Based on observation and interview, it was determined the facility failed to maintain exit access in one location, affecting one of four floors.

Findings include:

1. Observation on July 10, 2014, at 10:12 a.m. revealed the third floor, Third Medical, exit access corridor system was used as a large storage area.

Exit interview on July 10, 2014, between 12:20 p.m. and 12:40 p.m. with the Facilities Manager confirmed the storage in the corridor.

LIFE SAFETY CODE STANDARD

Tag No.: K0047

Based on observation and interview, it was determined the facility failed to maintain illuminated exit signage in one location, on one of four floors.

Findings include:

1. Observation on July 9, 2014, at 8:06 a.m. revealed the facility lacked an exit sign, in the exit access corridor system, in the vicinity of the freight elevator.
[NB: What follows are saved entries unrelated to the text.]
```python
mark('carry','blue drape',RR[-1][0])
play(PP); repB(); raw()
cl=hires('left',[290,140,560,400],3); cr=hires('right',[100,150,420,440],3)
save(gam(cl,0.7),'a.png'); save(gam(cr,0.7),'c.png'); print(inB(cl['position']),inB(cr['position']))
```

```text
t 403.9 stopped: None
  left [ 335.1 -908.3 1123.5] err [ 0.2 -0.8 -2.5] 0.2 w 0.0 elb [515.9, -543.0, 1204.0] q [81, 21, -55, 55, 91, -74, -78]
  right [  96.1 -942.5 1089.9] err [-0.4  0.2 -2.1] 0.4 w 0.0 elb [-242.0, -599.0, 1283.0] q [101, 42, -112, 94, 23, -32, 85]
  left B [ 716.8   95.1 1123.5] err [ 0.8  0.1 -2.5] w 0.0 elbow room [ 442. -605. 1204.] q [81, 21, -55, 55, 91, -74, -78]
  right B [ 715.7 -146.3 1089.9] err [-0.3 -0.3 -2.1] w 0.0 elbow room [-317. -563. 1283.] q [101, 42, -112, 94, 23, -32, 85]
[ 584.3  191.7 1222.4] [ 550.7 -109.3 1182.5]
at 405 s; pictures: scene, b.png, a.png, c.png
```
Exit interview on July 10, 2014, between 12:20 p.m. and 12:40 p.m. with the Facilities Manager confirmed the area lacked illuminated exit signage.

LIFE SAFETY CODE STANDARD

Tag No.: K0064

Based on observation and interview, it was determined the facility failed to properly install one portable fire extinguisher, on one of four floors.

Findings include:

1. Observation on July 9, 2014, at 10:44 a.m. revealed the fire extinguisher located within the basement-level Electric Shop was installed in excess of sixty inches from the handle to the finished floor.
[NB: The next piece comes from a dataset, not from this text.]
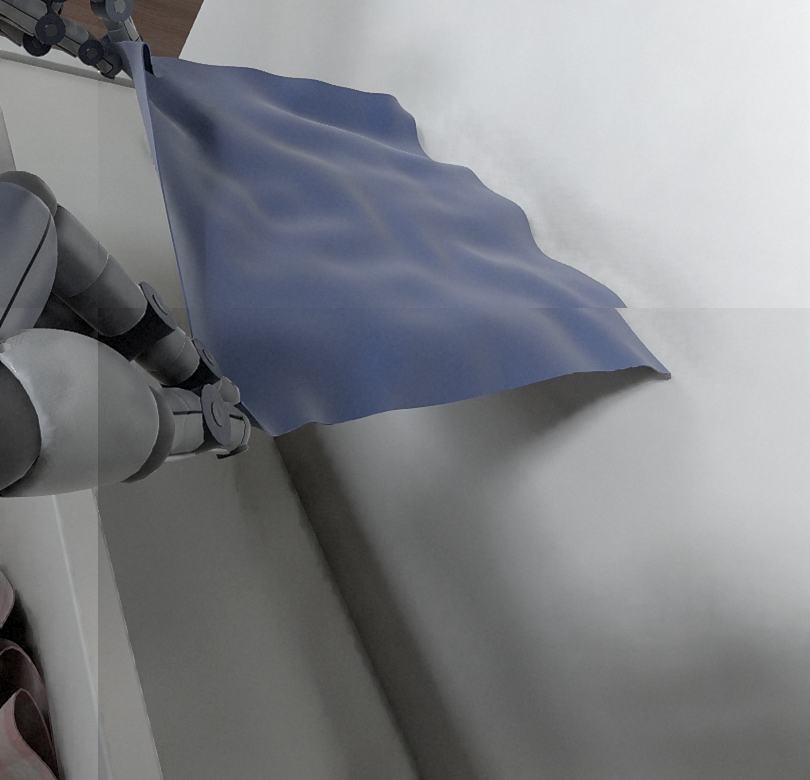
Exit interview on July 10, 2014, between 12:20 p.m. and 12:40 p.m. with the Facilities Manager confirmed the fire extinguisher was mounted to high.

LIFE SAFETY CODE STANDARD

Tag No.: K0077

Based on observation and interview, it was determined the facility failed to maintain the piped-in medical gas system in one location, on one of four floors of the building.

Findings include:

1. Observation on July 9, 2014, at 9:44 a.m. revealed medical gas piping, within the basement-level Bed Repair Room, lacked shut-off valves at the base of the risers.

Exit interview on July 10, 2014, between 12:20 p.m. and 12:40 p.m. with the Facilities Manager confirmed the lack of shut-off valves.

Means of Egress - General

Tag No.: K0211

Based on observation and interview, it was determined the facility failed to properly install alcohol-based hand rub (ABHR) stations in multiple locations, affecting three of four floors.

Findings include:

1. Observation on July 09, 2014, between 8:55 a.m. and 2:01 p.m. revealed ABHR dispensers were positioned over a source of ignition throughout this component.

Exit interview on July 10, 2014, between 12:20 p.m. and 12:40 p.m. with the Facilities Manager confirmed the ABHR dispensers were positioned over sources of ignition.